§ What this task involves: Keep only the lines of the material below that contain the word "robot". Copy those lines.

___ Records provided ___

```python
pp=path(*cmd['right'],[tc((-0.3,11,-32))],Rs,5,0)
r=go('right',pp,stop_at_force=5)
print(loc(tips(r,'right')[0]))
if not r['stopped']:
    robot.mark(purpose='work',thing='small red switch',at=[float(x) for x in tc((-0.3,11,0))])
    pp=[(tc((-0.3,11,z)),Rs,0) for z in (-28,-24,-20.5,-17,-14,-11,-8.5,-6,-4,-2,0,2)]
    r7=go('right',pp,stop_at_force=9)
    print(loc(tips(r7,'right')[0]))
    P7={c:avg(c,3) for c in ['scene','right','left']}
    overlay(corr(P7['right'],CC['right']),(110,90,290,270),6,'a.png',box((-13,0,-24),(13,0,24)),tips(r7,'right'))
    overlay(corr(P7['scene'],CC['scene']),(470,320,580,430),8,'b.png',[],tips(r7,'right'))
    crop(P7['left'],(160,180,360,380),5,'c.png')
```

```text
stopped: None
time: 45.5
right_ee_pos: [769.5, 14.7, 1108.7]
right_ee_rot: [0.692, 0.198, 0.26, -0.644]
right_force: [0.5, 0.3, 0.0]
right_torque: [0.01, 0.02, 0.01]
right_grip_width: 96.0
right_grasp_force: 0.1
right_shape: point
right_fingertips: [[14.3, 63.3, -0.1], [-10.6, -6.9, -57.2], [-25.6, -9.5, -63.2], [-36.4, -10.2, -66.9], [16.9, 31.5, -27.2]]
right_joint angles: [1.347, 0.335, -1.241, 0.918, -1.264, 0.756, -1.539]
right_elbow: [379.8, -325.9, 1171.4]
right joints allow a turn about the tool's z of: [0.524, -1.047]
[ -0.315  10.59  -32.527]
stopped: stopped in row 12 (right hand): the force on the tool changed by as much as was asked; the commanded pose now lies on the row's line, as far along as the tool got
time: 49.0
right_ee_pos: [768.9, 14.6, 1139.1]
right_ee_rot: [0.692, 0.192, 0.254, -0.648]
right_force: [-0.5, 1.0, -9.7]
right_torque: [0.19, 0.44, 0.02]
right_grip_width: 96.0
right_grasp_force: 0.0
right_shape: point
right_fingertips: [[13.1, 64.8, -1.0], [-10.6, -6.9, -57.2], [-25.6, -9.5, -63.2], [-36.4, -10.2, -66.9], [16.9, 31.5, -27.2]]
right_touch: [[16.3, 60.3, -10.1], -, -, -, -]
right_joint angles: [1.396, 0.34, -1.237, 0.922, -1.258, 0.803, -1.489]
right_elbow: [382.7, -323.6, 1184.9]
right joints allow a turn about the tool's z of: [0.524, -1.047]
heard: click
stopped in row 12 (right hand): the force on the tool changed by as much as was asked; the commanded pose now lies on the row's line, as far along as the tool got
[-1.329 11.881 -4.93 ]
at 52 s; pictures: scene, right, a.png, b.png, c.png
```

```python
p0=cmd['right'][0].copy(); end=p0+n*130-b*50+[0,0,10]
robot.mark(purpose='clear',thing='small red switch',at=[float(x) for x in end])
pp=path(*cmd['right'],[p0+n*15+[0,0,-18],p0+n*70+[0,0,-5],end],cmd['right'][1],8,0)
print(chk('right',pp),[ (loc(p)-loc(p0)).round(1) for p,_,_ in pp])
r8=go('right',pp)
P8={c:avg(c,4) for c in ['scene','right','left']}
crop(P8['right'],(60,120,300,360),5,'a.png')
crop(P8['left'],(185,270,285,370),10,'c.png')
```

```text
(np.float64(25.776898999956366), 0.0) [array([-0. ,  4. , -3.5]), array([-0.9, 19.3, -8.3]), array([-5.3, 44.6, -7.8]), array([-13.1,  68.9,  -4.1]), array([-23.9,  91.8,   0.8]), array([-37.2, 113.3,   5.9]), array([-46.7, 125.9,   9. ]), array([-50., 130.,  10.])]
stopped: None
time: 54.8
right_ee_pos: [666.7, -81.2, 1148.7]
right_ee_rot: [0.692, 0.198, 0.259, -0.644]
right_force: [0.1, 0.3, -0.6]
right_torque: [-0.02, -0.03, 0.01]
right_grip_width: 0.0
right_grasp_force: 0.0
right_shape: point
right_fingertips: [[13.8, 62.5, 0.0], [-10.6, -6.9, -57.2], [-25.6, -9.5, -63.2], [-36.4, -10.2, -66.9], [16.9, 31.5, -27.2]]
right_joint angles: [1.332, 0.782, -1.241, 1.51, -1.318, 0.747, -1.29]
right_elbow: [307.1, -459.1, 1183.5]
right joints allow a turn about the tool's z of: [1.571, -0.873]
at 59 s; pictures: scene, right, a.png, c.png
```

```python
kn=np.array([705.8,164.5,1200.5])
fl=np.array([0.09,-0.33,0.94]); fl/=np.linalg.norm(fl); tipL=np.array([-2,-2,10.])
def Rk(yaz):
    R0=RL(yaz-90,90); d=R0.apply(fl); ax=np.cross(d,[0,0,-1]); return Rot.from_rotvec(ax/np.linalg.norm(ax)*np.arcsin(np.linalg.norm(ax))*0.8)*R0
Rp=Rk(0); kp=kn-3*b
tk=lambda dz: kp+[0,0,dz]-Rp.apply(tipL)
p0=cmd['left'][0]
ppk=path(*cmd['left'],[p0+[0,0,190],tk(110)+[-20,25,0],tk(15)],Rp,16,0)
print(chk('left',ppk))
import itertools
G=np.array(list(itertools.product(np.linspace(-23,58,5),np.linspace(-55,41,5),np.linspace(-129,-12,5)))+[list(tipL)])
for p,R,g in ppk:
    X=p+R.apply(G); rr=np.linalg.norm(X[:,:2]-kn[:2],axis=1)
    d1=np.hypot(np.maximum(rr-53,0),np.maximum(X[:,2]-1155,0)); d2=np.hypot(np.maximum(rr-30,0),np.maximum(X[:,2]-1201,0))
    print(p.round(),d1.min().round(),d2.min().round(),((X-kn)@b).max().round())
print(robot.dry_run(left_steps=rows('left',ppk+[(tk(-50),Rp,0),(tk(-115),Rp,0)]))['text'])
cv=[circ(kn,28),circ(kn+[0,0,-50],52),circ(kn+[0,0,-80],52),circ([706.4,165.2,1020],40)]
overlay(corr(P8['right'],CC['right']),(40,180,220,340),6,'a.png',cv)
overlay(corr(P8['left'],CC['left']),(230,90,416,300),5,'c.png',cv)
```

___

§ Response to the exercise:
    robot.mark(purpose='work',thing='small red switch',at=[float(x) for x in tc((-0.3,11,0))])
robot.mark(purpose='clear',thing='small red switch',at=[float(x) for x in end])
print(robot.dry_run(left_steps=rows('left',ppk+[(tk(-50),Rp,0),(tk(-115),Rp,0)]))['text'])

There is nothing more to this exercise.